Entré a una cafetería y pedí un desayuno como cualquiera de los que
ustedes consumen a diario. Me atendieron rápidamente y a partir de ahí
empezaron los problemas. El café me lo trajeron con azúcar y yo
necesitaba un edulcorante diferente, puse mi mirada en la camarera para pedirle
el cambio y no conseguí en ningún momento cruzar gesto alguno con ella para
hacerle entender que necesitaba cambiar el azúcar. Estuve observándola
durante varios minutos y en ningún momento levantó la cabeza, iba con la mirada
agachada de un sitio a otro y la levantaba exclusivamente cuando llegaba un
cliente nuevo que le atendía inmediatamente y, a partir de ahí, no cruzaba la
mirada con dicho cliente en ningún momento más. Finalmente, tuve que
tomarme el café con azúcar porque entre otras cosas se enfriaba.

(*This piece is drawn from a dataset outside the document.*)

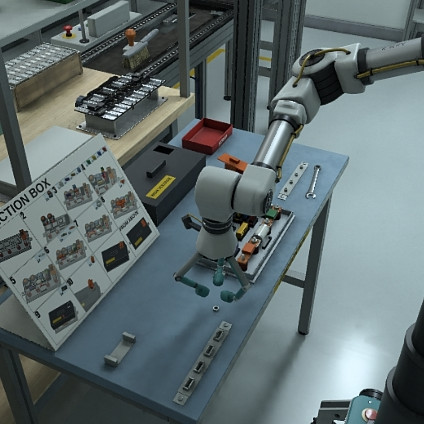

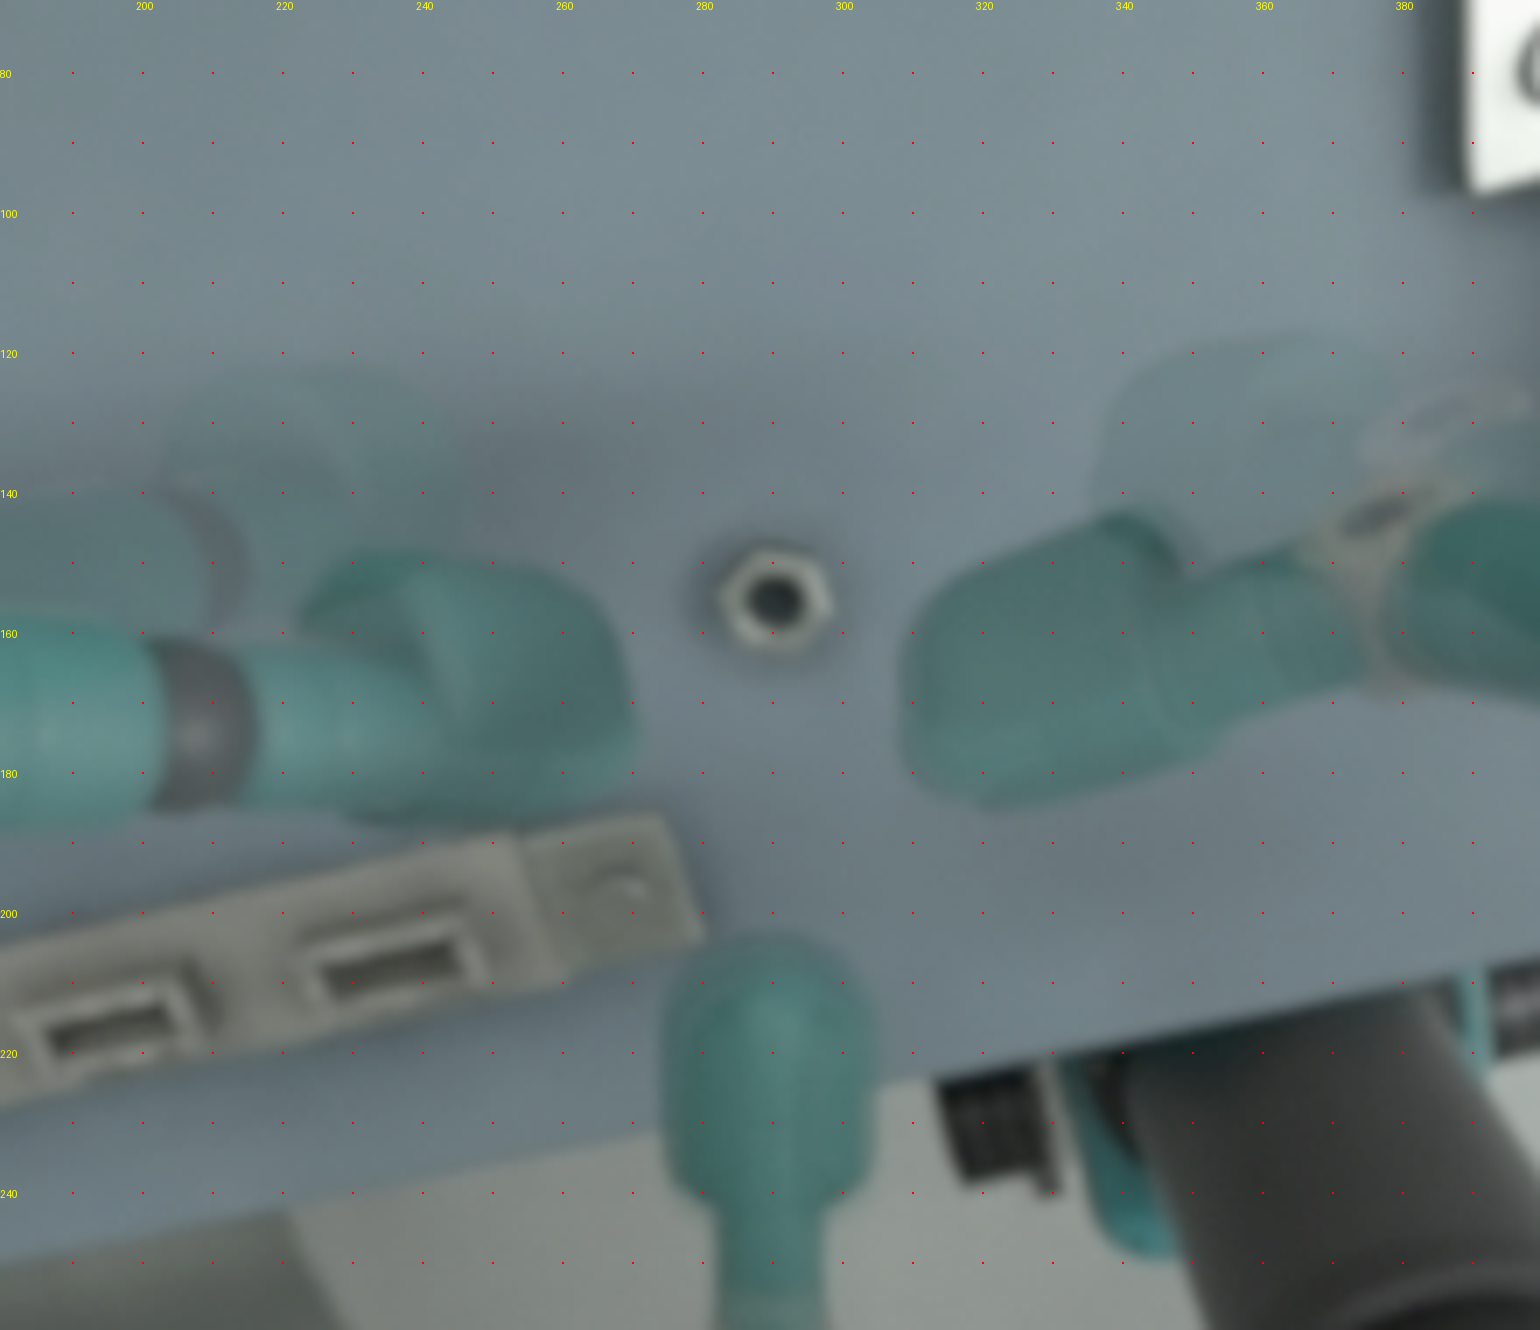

Minutos después se me ocurrió intentar pedirle un vaso de agua para
concluir el desayuno. En ese momento decidí llamar la atención de otra manera
porque sabía que no iba a levantar la cabeza y que su mirada al suelo iba a
permanecer durante el tiempo que yo estuviese desayunando. Intenté hacer
algún gesto moviendo los brazos a ver si podía conseguir llamarle la atención e
incluso llegué a cambiar el tono de voz con la intención de que se percatara de
que yo quería algo. Cuando llevo como diez minutos haciendo el primate en
la barra se me ocurre la feliz idea de pagar mi desayuno y marcharme; ya
bebería agua en otro sitio. Viendo que era imposible contactar con la
camarera porque seguía en su empeño de seguir mirando al suelo y no cruzar la
mirada, no solamente conmigo sino con ningún cliente para que no la molestaran,
se me ocurrió acercarme a ella y decirle “oye te importa cobrarme que me tengo
que ir, que no hay forma de contactar contigo”. La respuesta fue
espectacular, me dijo que “tenía que tener un poquito más de empatía”. No quise
continuar con aquella discusión porque solamente podía llevarme a algo
peor, pero evidentemente lo que sí consiguió la camarera es que yo no
vuelva más a esa cafetería, ni a desayunar, ni a nada.
¿Qué quiero transmitir con esta anécdota? Pues me gustaría que el
mensaje fuese claro en el sentido de que es cierto que el comercio local lo
está pasando muy mal, pero no es menos cierto que algunos de los
responsables de estos comercios adolecen de la profesionalidad mínima que hay
que tener para que sigan funcionando y no estén sumidos en una permanente
queja. La profesionalidad se premia en todos los órdenes de la vida en
todas las funciones que se realizan y en todos los trabajos que se hacen. La
falta de profesionalidad es duramente castigada por los usuarios y los clientes
de estos establecimientos, simplemente porque dejan de frecuentarlos.
La puesta en marcha de un establecimiento comercial es una tarea difícil
de realizar y quien no lo considera así está abocado al fracaso.
Es por ello que algunas veces nos encontramos en el sitio más inesperado
la mejor tienda o el mejor restaurante. Muy posiblemente su responsable sea una
persona cargada de responsabilidad y un hábil comerciante. También nos
encontramos en sitios céntricos de importantes núcleos de población
establecimientos cerrados cuyos responsables han fracaso estrepitosamente por
una notable falta de profesionalidad que rara vez reconocen.